Одно можно сказать точно – аномальные зоны России представляют собой уникальный научный, социальный и, возможно, философский феномен, значение которого выходит далеко за пределы одной страны. И то, как российское общество и государство справятся с вызовами, которые ставят перед ними эти загадочные территории, может стать важным уроком для всего мира.

© 2018 Guardian News & Media Limited

ГЛАВА 0

– Ну отлично. Мы заблудились, – Вера устало осмотрелась вокруг и села, прислонившись к сухому стволу поваленной сосны. Кора была шершавой и холодной, но спину подпирала приятно. Пот высыхал на коже, вызывая неприятный озноб.

Андрей опустил свой рюкзак на землю и достал фляжку с водой. Он выглядел встревоженным, но пытался это скрыть.

– Ну разве что немного. Но это не страшно, с нашим оборудованием мы в любом случае не пропадём. – Он сделал глоток, передал фляжку Вере. – Чего ты так боишься? Волков и медведей тут нет, сама знаешь, животные избегают зон. Даже жалко. Всегда мечтал почесать за ухом медведя.

Вера молча приняла фляжку. Прохладная вода на миг смыла усталость и тревогу. Она осмотрелась вокруг. Деревья были обычными – не слишком высокими, не слишком кривыми, обычными соснами, елями и берёзами, характерными для этой полосы России.

– Ты знаешь, чего я боюсь – она наконец ответила, убрав фляжку в боковой карман рюкзака. – Я не боюсь волков, я боюсь забрести в зону.

Сквозь облака пробился бледный лунный свет. В зеленоватом сумраке лица стали похожи на посмертные маски – все цвета исчезли, оставив только игру тени и света. Андрей снял очки и протёр их краем рубашки, глядя на Веру с непонятным выражением.

– Почему? Другие люди сюда наоборот рвутся.

Он сел рядом. Вера ощутила лёгкий аромат его одеколона, смешанный с запахом пота и свежей хвои.

– Это другие. Я не рвусь. – Её голос прозвучал тише, чем она хотела.

Воздух загустел ещё сильнее, и теперь казалось, что он обладает какой-то странной вибрацией, едва ощутимой, но всепроникающей. Вера вспомнила, как Силантьева описывала это ощущение: «Как в церкви пустой».

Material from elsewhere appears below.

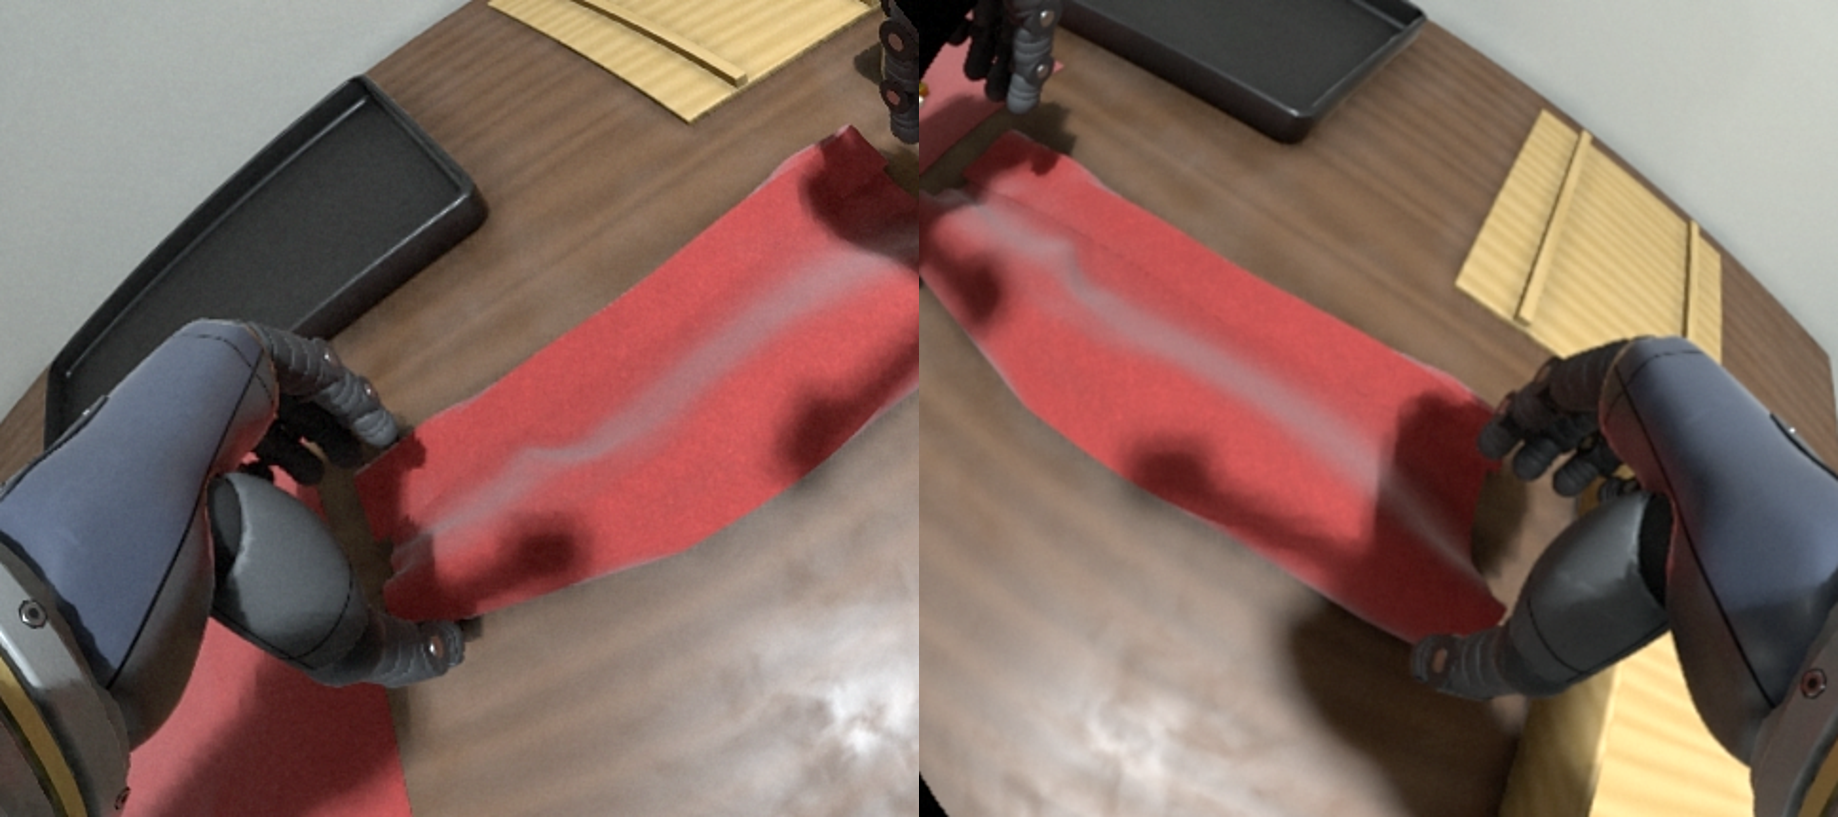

– Почему? – настойчиво спросил Андрей, и в его голосе проскользнуло что-то новое. Словно вопрос был важнее, чем казался.

Вера посмотрела ему прямо в глаза. Без очков он выглядел моложе и беззащитнее. И почему-то честнее.

– Потому что… не хочу стать кем-то другим.

Несколько мгновений они молчали. Тишина вокруг стала почти осязаемой как ещё один участник разговора.

– Но ты и не станешь, – тихо произнёс Андрей, снова надевая очки. Оправа поблёскивала в тусклом лунном свете, скрывая выражение его глаз.

– Стану, – твёрдо ответила Вера. – Все, кто подвергся «трансформации», стали другими. Сохранились воспоминания, базовые навыки, но что-то… важное изменилось. В каждом случае. Не стоит это отрицать.

Ветер пронёсся сквозь кроны, вызвав странный, почти мелодичный свист. Первый звук леса, который они услышали за последние часы.

– Разве не то же самое вы делаете на всяких своих психотерапиях? – Андрей придвинулся ближе. – Помогаете людям побороть травмы? Разве это делает их другими?

В его голосе звучал искренний интерес, словно вопрос действительно был важен для него. Не просто абстрактный психолого-этический диспут, а нечто личное.

Вера покачала головой.

– Нет. Это делает их людьми, преодолевшими травму. – Она сделала паузу, подбирая слова. – Зона делает тебя человеком, который её никогда не переживал.

ГЛАВА 1

Москва встретила её шумом, суетой и запахом выхлопных газов. После недели, проведённой на периферии Валдайской зоны – с её влажной тишиной, запахом хвои и странным гудением, которое словно исходило от самого воздуха – Вера чувствовала себя оглушённой. Казалось, что столица никогда не спит, никогда не останавливается, никогда не замирает в том неестественном покое, который окутывал приграничные территории зон.